2020-08-12T15:25:56.556Z


Galaxy SPT0418-47 was already a gigantic and stable object 1.4 billion years ago, 4.5 billion years earlier than you might expect.


12 billion years ago, when the universe was only 10% its current age and arguably in its infancy, the first galaxies had been around for a few hundred million years. The hydrogen clouds that emerged from the Big Bang had finally cooled down, and during the first billion years of the cosmos' existence the first stars and galaxies had begun to form. Astronomers expected that the extreme astrophysical processes and conditions of that early universe would give rise to galaxies very different from the current ones, hotter and more unstable, still affected by the mergers of galaxies and supernova explosions common at that time. However, in a work published today in the journal Nature, a group of researchers led from the Max-Planck Institute for Astrophysics in Garching, Germany, shows that, at least in some cases, surprises can be found in deep time.

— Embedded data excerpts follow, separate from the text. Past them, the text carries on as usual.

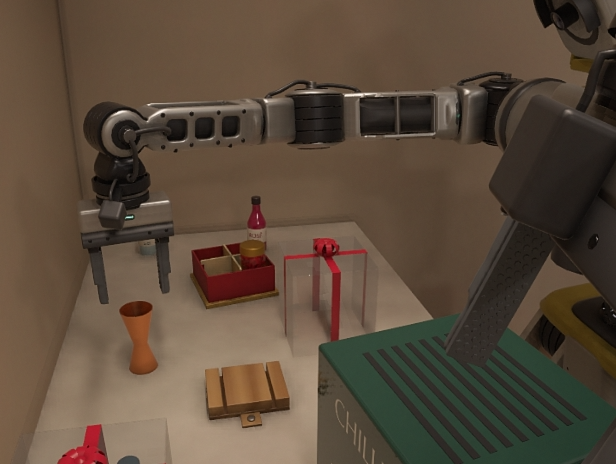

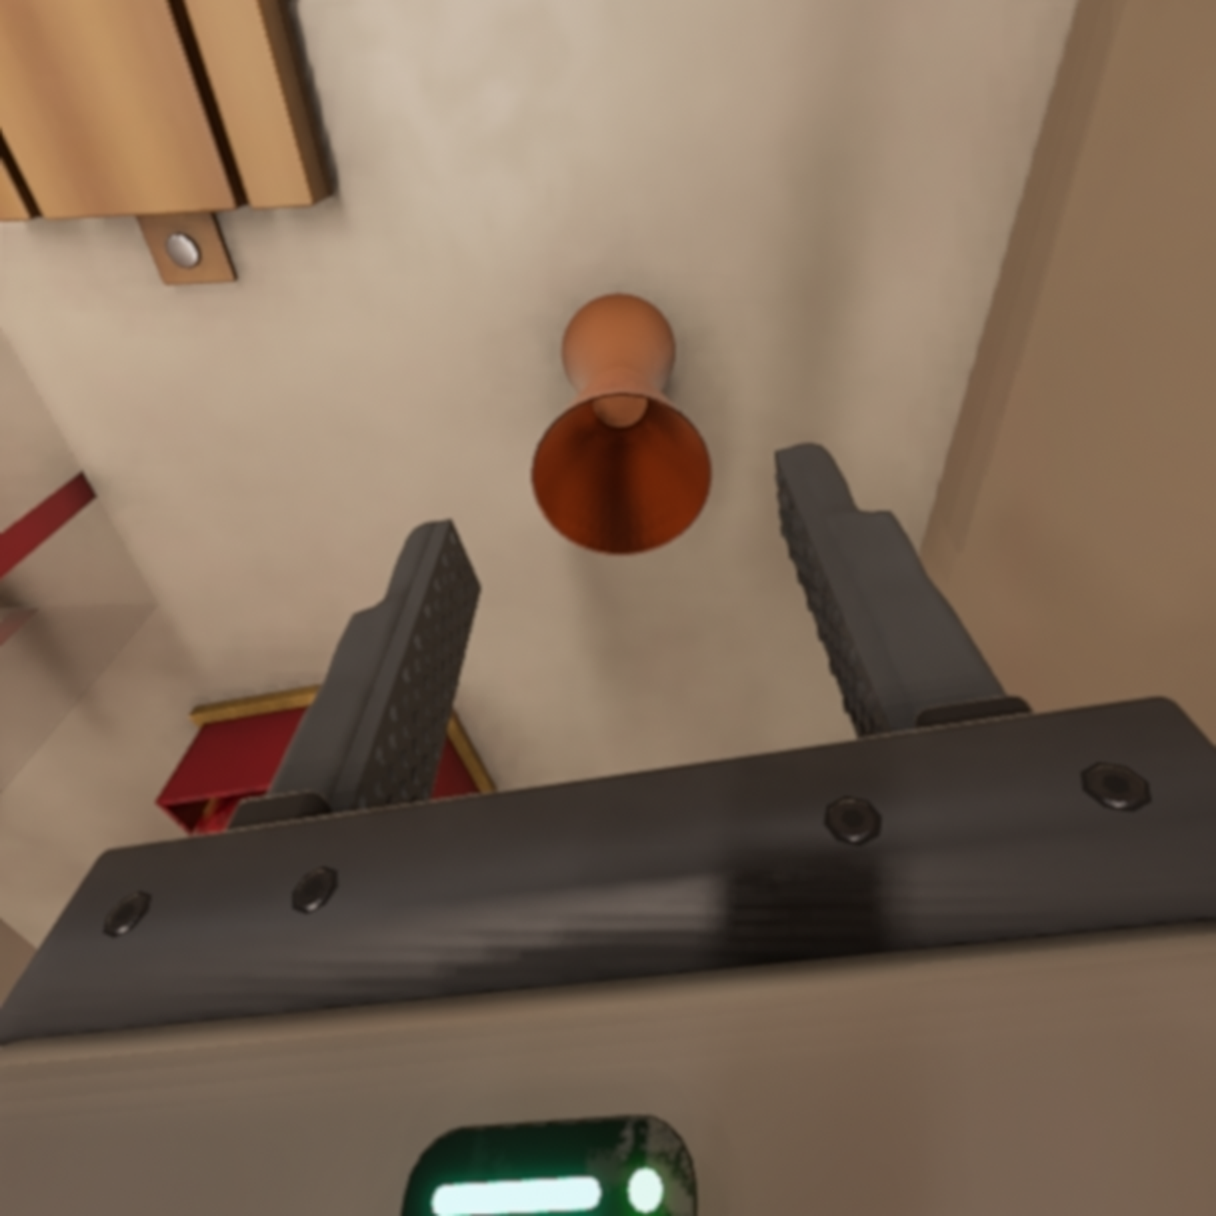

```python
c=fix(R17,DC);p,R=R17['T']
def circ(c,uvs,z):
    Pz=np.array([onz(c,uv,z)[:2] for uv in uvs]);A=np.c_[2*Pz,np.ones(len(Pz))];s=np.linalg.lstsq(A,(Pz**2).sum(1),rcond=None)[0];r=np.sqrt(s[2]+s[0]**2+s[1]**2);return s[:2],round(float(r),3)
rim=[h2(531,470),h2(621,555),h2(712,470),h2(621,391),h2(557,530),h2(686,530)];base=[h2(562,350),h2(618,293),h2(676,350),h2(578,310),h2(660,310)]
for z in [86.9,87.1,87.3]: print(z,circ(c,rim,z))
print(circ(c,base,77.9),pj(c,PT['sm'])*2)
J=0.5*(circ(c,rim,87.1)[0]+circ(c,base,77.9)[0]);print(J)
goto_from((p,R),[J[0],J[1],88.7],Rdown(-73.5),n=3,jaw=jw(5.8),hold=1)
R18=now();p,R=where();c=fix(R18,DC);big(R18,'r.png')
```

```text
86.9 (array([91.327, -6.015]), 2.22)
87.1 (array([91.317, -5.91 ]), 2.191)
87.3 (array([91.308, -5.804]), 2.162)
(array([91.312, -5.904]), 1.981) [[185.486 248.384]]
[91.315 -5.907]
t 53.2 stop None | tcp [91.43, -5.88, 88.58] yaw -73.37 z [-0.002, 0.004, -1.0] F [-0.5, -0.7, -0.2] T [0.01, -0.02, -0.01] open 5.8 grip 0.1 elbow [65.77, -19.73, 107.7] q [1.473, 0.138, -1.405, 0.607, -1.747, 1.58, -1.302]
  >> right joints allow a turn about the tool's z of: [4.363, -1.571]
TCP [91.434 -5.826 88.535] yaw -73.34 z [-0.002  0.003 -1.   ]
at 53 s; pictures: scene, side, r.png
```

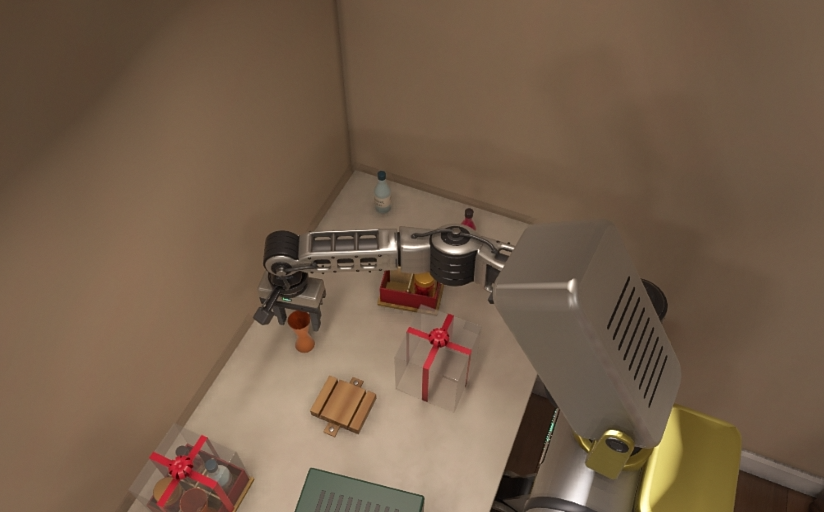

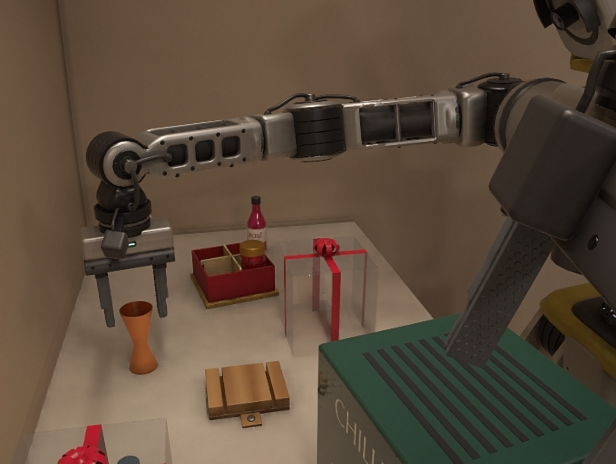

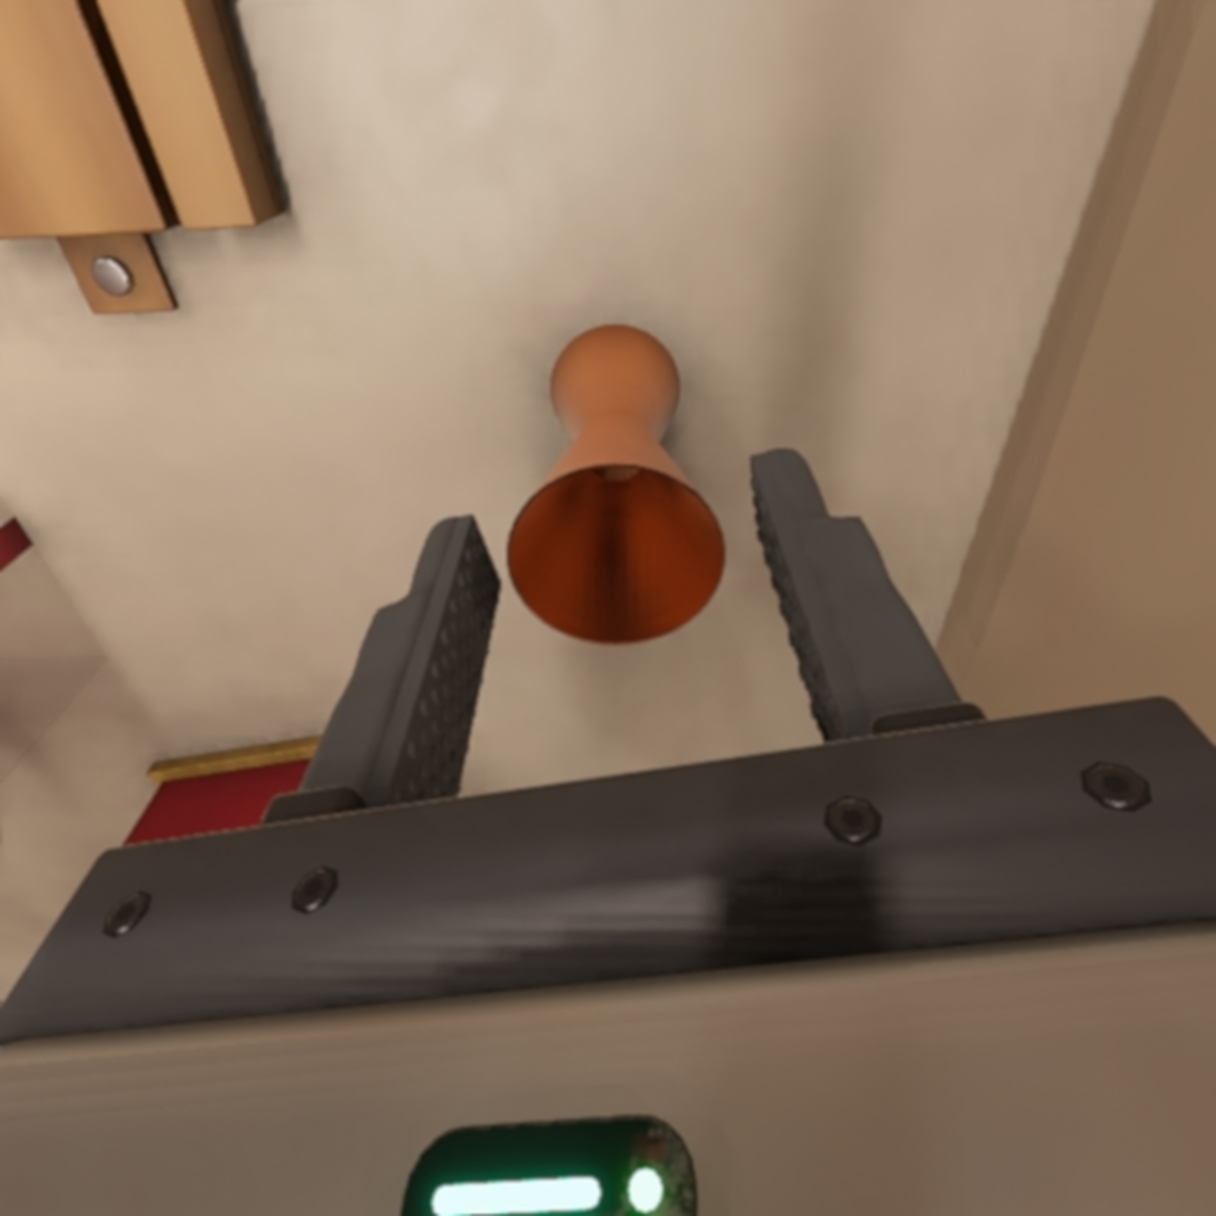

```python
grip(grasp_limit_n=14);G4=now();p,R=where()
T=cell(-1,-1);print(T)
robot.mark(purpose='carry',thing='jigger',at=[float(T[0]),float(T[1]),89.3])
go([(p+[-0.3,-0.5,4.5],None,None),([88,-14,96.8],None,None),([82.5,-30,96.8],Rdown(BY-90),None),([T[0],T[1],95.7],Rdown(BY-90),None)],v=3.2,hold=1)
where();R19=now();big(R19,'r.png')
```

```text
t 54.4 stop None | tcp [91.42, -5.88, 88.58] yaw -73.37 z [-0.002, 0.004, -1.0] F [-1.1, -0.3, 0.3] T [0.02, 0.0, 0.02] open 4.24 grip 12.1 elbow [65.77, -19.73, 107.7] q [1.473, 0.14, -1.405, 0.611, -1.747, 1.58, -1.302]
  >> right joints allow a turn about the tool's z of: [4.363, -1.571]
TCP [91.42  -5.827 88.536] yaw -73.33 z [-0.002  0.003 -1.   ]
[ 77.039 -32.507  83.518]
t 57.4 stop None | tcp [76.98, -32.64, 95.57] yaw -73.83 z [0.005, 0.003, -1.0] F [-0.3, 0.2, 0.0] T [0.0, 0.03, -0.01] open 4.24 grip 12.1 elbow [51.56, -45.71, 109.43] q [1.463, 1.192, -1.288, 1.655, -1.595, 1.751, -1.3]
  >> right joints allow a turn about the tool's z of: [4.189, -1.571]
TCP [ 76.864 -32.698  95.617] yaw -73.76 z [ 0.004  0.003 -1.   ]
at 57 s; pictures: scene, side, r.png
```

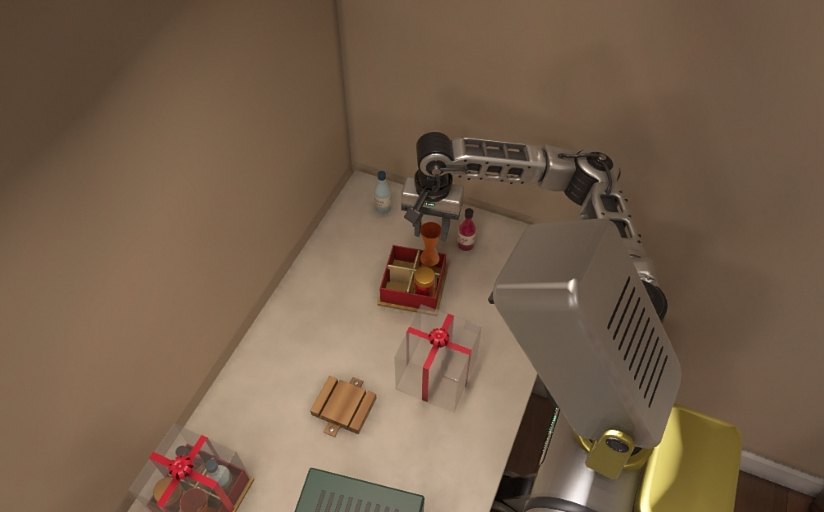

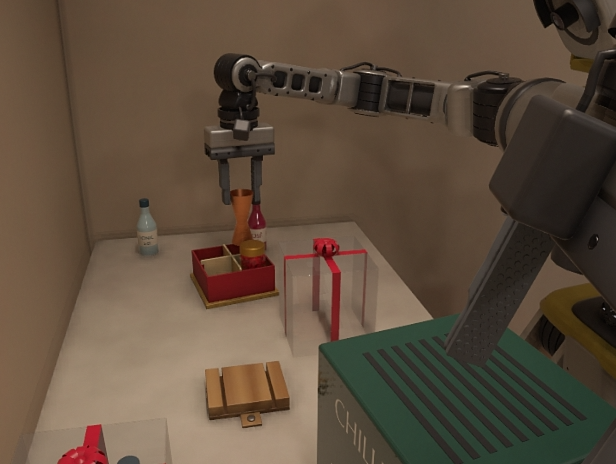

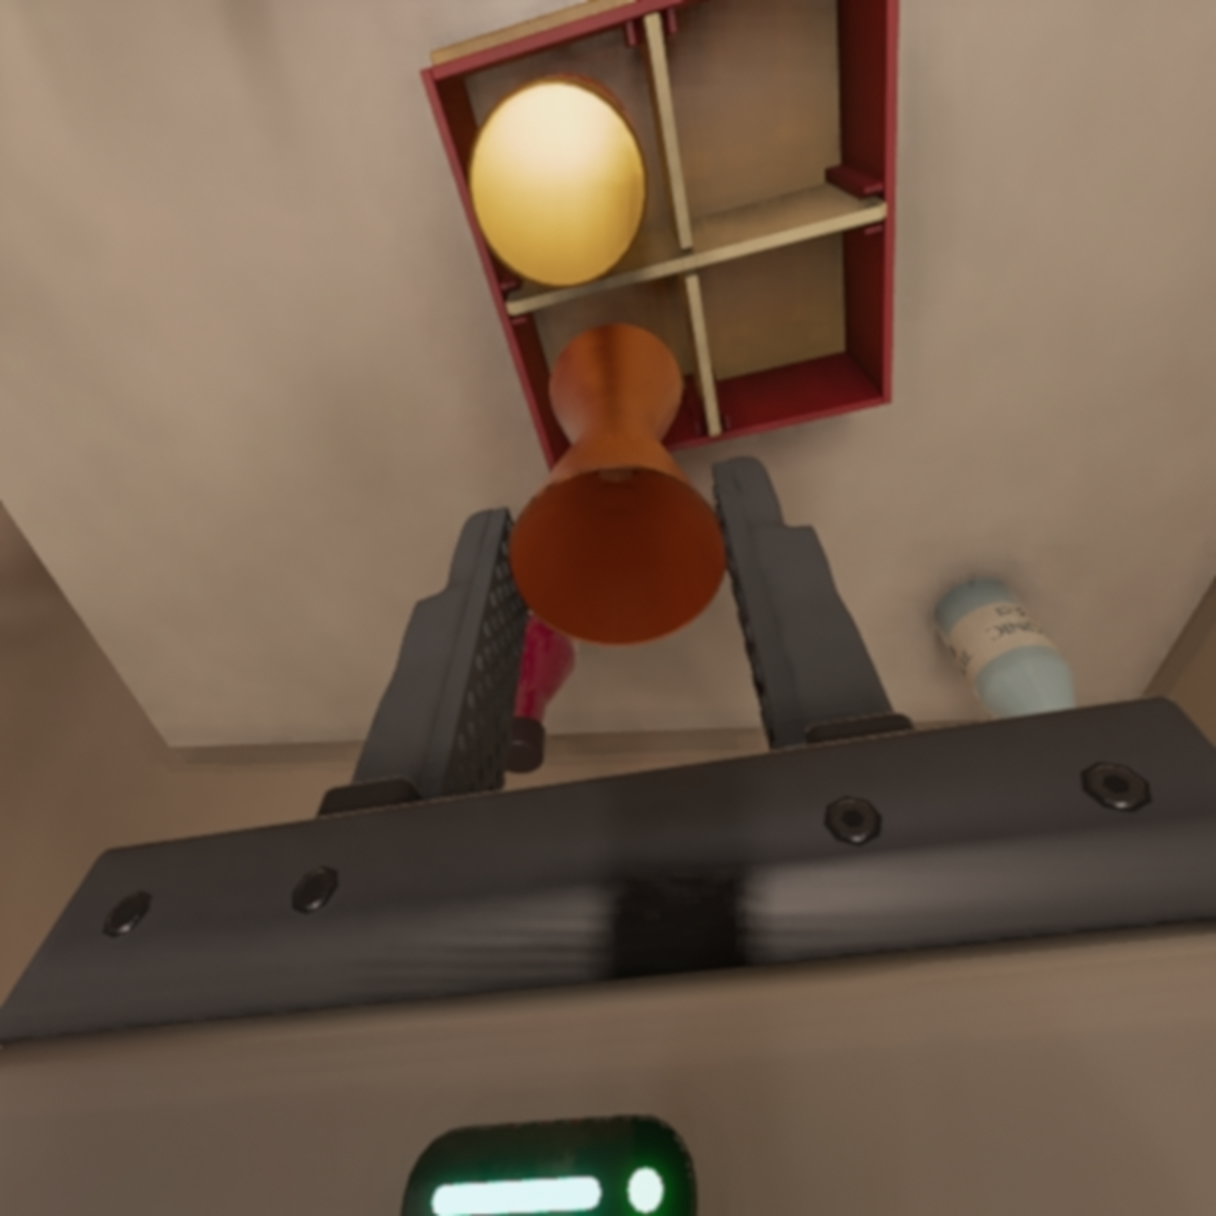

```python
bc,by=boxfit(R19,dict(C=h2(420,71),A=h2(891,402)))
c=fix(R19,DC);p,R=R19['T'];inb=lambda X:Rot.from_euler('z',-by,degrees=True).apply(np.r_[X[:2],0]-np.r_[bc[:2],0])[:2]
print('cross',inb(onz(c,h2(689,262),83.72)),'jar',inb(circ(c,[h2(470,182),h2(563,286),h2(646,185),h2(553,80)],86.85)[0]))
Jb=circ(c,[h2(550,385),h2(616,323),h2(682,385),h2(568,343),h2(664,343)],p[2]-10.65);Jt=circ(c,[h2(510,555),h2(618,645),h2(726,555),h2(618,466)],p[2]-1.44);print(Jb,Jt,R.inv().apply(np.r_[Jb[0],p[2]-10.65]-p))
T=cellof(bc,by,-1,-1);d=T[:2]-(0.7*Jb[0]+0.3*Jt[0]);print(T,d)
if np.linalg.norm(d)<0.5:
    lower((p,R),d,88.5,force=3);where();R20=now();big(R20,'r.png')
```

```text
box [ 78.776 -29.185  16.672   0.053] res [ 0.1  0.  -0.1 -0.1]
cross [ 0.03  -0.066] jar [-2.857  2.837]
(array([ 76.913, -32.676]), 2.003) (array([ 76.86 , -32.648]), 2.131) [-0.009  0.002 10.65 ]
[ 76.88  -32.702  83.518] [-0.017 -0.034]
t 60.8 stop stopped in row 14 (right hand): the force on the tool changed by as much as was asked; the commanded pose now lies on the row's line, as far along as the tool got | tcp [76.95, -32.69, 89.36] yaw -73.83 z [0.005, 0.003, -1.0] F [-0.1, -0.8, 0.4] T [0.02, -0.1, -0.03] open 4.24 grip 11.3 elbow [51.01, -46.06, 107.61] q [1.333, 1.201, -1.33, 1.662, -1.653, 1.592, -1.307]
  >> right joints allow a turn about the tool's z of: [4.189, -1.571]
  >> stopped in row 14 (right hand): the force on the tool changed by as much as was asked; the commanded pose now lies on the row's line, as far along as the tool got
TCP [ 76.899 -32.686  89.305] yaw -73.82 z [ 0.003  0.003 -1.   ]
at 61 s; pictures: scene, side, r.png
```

To get close to one of those first galaxies, astronomers used the ALMA (Atacama Large Millimeter / submilimeter Array) radio telescope network, a set of 66 antennas designed to function as a single gigantic built at more than 5,000 meters high in the desert of Atacama (Chile). From there, they received the signal from a very distant object, from when the cosmos was only 1.4 billion years old (it is now 13,700). To his surprise, it was not chaotic and unstable but rather resembled the Milky Way, the galaxy in which we traverse the universe.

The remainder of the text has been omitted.